SummaryOn Feb. 4, the United Kingdom's National Institute for Health and Care Excellence (NICE) published their first Medtech Innovation Briefings (MIB), providing objective information on device and diagnostic technologies to aid local decision-making by clinicians and policymakers.
The MIBs provide a technology description, an assessment of the technical, clinical and economic evidence, and a critical review of the strengths and weaknesses of the published evidence. In contrast to NICE’s technology appraisals, the MIBs do not contain a judgment on the value of the technology and do not constitute a guidance recommendation. NICE anticipates producing up to 40 MIBs per year.
NICE’s first four published MIBs are: 1) the Versajet II hydrosurgery system for surgical debridement of acute and chronic wounds and burns; 2) the PressureWire fractional flow reserve measurement system for coronary artery disease; 3) the neutrophil gelatinase-associated lipocalin (NGAL) Test for early diagnosis of acute kidney injury; and 4) the RhinoChill intranasal cooling system for reducing temperature after cardiac arrest.
NICE uses the following eligibility criteria for MIBs: There is no public comment period for the MIBs. NICE will, however, notify the manufacturer when they select a technology for development of a MIB. NICE will also invite the manufacturer to provide relevant information to support the production of the MIB and will offer the manufacturer the opportunity to comment on the draft MIB. The entire development process for a MIB takes 12 weeks.

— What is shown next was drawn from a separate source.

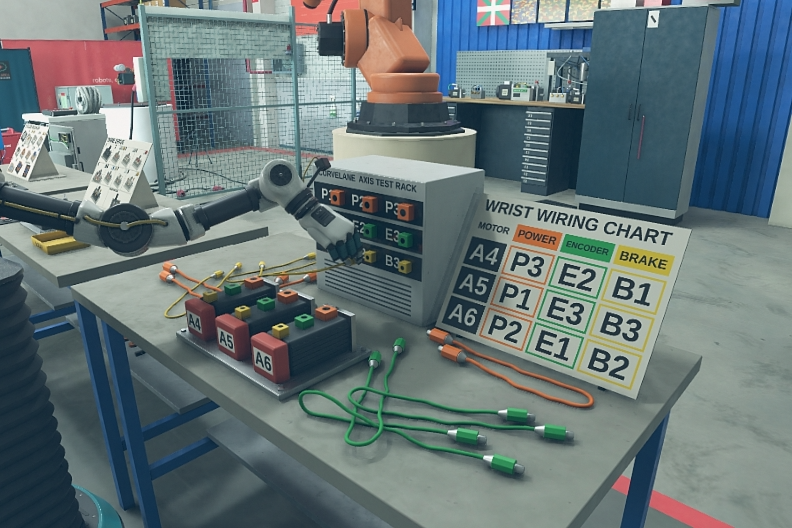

- The technology is a medical device or diagnostic test that falls within the scope of the EU Medical Devices and In Vitro Diagnostics directives.
The technology has a CE mark or equivalent regulatory approval or, if not, this is expected within 12 months.

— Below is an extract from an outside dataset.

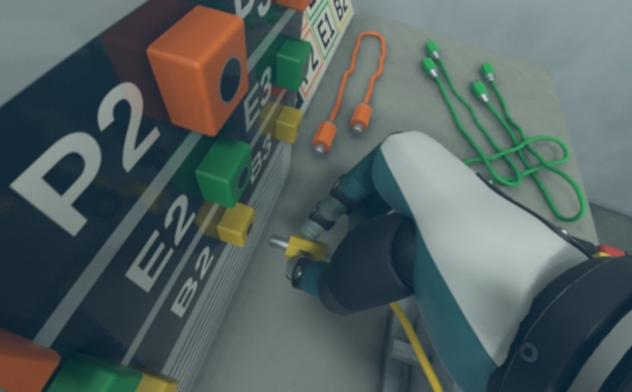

The technology is available in the NHS, or the manufacturer has plans for the launch of the technology in the NHS.
The technology is either new or an innovative modification of an existing technology with claimed benefits to patients and the NHS when judged against the comparator(s)
The technology does not fall under the responsibility of a separate national guidance produce body (e.g. National Screening Committee).
There is an increasing awareness of NICE among U.S. payers and some may even consider NICE guidance in their decision-making processes. The MIBs are not recommendations and do not indicate whether or not the innovative product should be used by the National Health Services (NHS); however, the MIBs include a comprehensive summary of the available clinical and economic evidence as well as a discussion about the strengths and limitations of the evidence. Therefore, they are likely to be referenced by other decision-making bodies evaluating these technologies. In addition, NICE’s focus on developing robust, timely and transparent reports on new diagnostics and devices may prompt other health technology appraisal (HTA) organizations to assess these technologies as well.
The economic assessments in these briefings include both the cost of the device or diagnostic and an assessment of cost and resource consequences associated with use of the technology. Having this information available to the public may facilitate the use of economic evaluations of these technologies by other stakeholders including HTA groups, hospital decision-makers and payers both within and outside the U.S.